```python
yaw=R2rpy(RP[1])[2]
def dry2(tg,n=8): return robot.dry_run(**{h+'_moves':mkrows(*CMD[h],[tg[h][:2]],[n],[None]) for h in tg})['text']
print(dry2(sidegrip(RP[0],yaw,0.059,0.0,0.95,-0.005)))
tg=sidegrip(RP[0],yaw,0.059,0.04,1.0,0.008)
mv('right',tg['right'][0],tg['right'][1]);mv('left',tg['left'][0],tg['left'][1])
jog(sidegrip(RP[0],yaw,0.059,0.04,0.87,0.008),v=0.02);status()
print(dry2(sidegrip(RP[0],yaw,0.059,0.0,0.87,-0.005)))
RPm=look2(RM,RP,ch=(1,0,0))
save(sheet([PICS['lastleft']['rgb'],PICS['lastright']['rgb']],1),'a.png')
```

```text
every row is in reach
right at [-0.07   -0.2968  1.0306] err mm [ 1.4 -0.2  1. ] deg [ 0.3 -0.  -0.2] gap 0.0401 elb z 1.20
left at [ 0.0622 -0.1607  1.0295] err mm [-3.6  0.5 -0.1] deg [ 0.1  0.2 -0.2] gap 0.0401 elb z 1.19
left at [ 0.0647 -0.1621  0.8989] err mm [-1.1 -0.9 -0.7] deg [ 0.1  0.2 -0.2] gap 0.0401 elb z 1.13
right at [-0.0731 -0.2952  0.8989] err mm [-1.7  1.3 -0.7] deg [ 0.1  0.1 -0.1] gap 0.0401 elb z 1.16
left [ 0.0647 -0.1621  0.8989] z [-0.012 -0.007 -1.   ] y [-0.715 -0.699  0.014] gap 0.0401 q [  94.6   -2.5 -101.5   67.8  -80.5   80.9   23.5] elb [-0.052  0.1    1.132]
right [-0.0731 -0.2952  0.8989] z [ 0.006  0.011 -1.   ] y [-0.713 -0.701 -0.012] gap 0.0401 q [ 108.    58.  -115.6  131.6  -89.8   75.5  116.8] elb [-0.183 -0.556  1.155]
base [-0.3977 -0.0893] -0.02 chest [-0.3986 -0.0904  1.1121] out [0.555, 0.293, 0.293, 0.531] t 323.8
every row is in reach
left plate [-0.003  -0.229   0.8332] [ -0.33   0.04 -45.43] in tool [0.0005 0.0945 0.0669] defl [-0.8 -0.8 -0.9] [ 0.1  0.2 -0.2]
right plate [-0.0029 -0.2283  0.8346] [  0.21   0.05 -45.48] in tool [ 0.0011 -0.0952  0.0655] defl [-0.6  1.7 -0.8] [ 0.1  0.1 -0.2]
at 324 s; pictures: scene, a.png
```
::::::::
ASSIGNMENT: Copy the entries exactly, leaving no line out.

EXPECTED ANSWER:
```python
yaw=R2rpy(RP[1])[2]
def dry2(tg,n=8): return robot.dry_run(**{h+'_moves':mkrows(*CMD[h],[tg[h][:2]],[n],[None]) for h in tg})['text']
print(dry2(sidegrip(RP[0],yaw,0.059,0.0,0.95,-0.005)))
tg=sidegrip(RP[0],yaw,0.059,0.04,1.0,0.008)
mv('right',tg['right'][0],tg['right'][1]);mv('left',tg['left'][0],tg['left'][1])
jog(sidegrip(RP[0],yaw,0.059,0.04,0.87,0.008),v=0.02);status()
print(dry2(sidegrip(RP[0],yaw,0.059,0.0,0.87,-0.005)))
RPm=look2(RM,RP,ch=(1,0,0))
save(sheet([PICS['lastleft']['rgb'],PICS['lastright']['rgb']],1),'a.png')
```

```text
every row is in reach
right at [-0.07   -0.2968  1.0306] err mm [ 1.4 -0.2  1. ] deg [ 0.3 -0.  -0.2] gap 0.0401 elb z 1.20
left at [ 0.0622 -0.1607  1.0295] err mm [-3.6  0.5 -0.1] deg [ 0.1  0.2 -0.2] gap 0.0401 elb z 1.19
left at [ 0.0647 -0.1621  0.8989] err mm [-1.1 -0.9 -0.7] deg [ 0.1  0.2 -0.2] gap 0.0401 elb z 1.13
right at [-0.0731 -0.2952  0.8989] err mm [-1.7  1.3 -0.7] deg [ 0.1  0.1 -0.1] gap 0.0401 elb z 1.16
left [ 0.0647 -0.1621  0.8989] z [-0.012 -0.007 -1.   ] y [-0.715 -0.699  0.014] gap 0.0401 q [  94.6   -2.5 -101.5   67.8  -80.5   80.9   23.5] elb [-0.052  0.1    1.132]
right [-0.0731 -0.2952  0.8989] z [ 0.006  0.011 -1.   ] y [-0.713 -0.701 -0.012] gap 0.0401 q [ 108.    58.  -115.6  131.6  -89.8   75.5  116.8] elb [-0.183 -0.556  1.155]
base [-0.3977 -0.0893] -0.02 chest [-0.3986 -0.0904  1.1121] out [0.555, 0.293, 0.293, 0.531] t 323.8
every row is in reach
left plate [-0.003  -0.229   0.8332] [ -0.33   0.04 -45.43] in tool [0.0005 0.0945 0.0669] defl [-0.8 -0.8 -0.9] [ 0.1  0.2 -0.2]
right plate [-0.0029 -0.2283  0.8346] [  0.21   0.05 -45.48] in tool [ 0.0011 -0.0952  0.0655] defl [-0.6  1.7 -0.8] [ 0.1  0.1 -0.2]
at 324 s; pictures: scene, a.png
```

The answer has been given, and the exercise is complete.